世界がキラキラしすぎて、とにかくやばい。
前はレイラがいてくれたけれど、今は居ない。だから、俺は一人で頑張らないといけない。
とにかく、俺は変わったのだ。だから、気合入れろ!俺!!
戴冠式の招待状が来ていたので、ちょうどいいタイミングだし俺は国に帰ることにした。本当は腹筋を6個に割るという目標があったのだが、それは叶わなかった。一応4個にはなった。
サナトリウムを出ると、じぃが待っていた。迎えに来てくれたらしい。
そして、俺を見て涙腺が崩壊したのかというぐらい滝のように涙を流した。なんでも、若いころの祖父に似ているらしい。じぃは祖父と級友だったのだ。

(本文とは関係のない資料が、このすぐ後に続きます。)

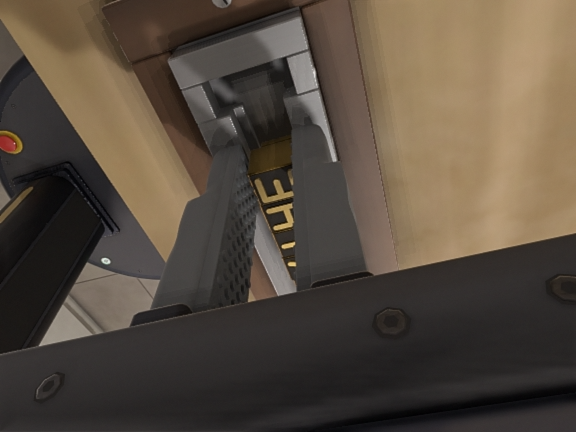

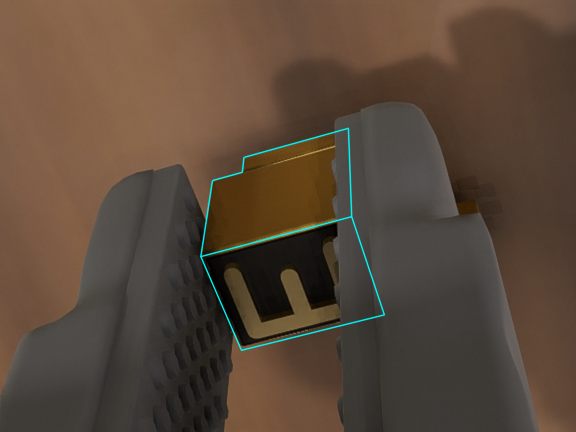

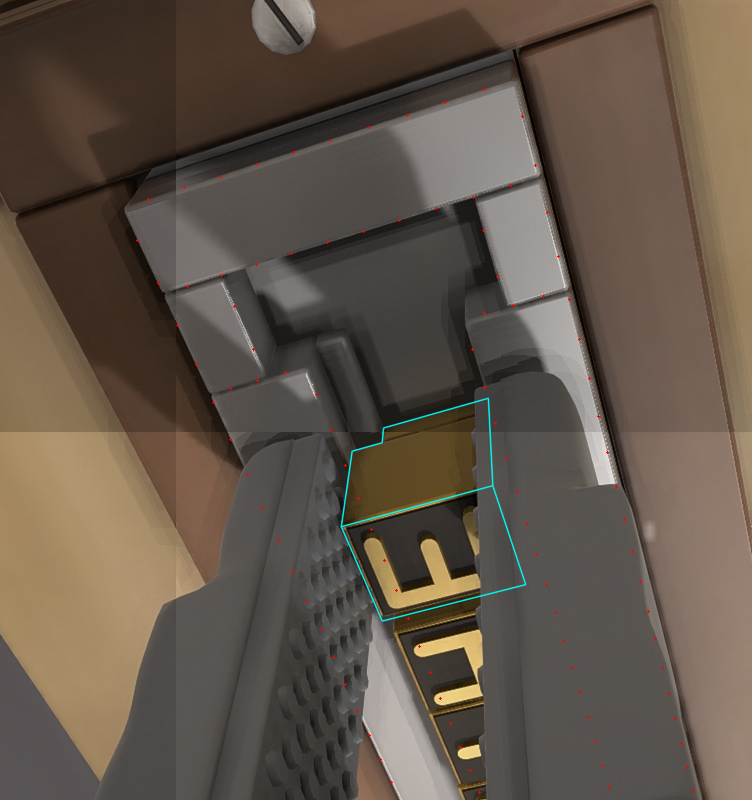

何だか気恥ずかしいやら何やらだけど、じぃと二人で電車に乗ると、サナトリウムに向かった日の事を思い出した。早くレイラに会いたい。
サナトリウムは・・・・・まぁ、うん。大変だった。とだけ言っておこうかな。うん・・・。
時間に余裕を持って出たはずなのだが、式典には間に合わなかった。べ、別に俺が寝坊したとかそんなんじゃなくて、電車が止まってしまったのだ。仕方ないだろう!?
駅に着くなり、手配していた車に飛び乗って車の中で礼服に着替えた。
そしてアワアワしているうちに会場に着き、ぽいっと車から出されたというわけだ。相変わらず、俺の扱いって微妙だよね・・・。
祝賀パーティーの会場に踏み入れ、あたりを見回すとすぐにレイラを見つけた。
ドクン、と心臓が跳ね上がる。
レイラには、来ることを連絡していなかった。変った俺を見せて、驚かせたいなぁとか、そんなことを思っていたからだ。
一歩一歩レイラへと近づいていく。
相変わらず綺麗だ。そして、誰よりも輝いて見える。
レイラが、俺を視界に入れた。俺は、ゴクリと唾を飲む。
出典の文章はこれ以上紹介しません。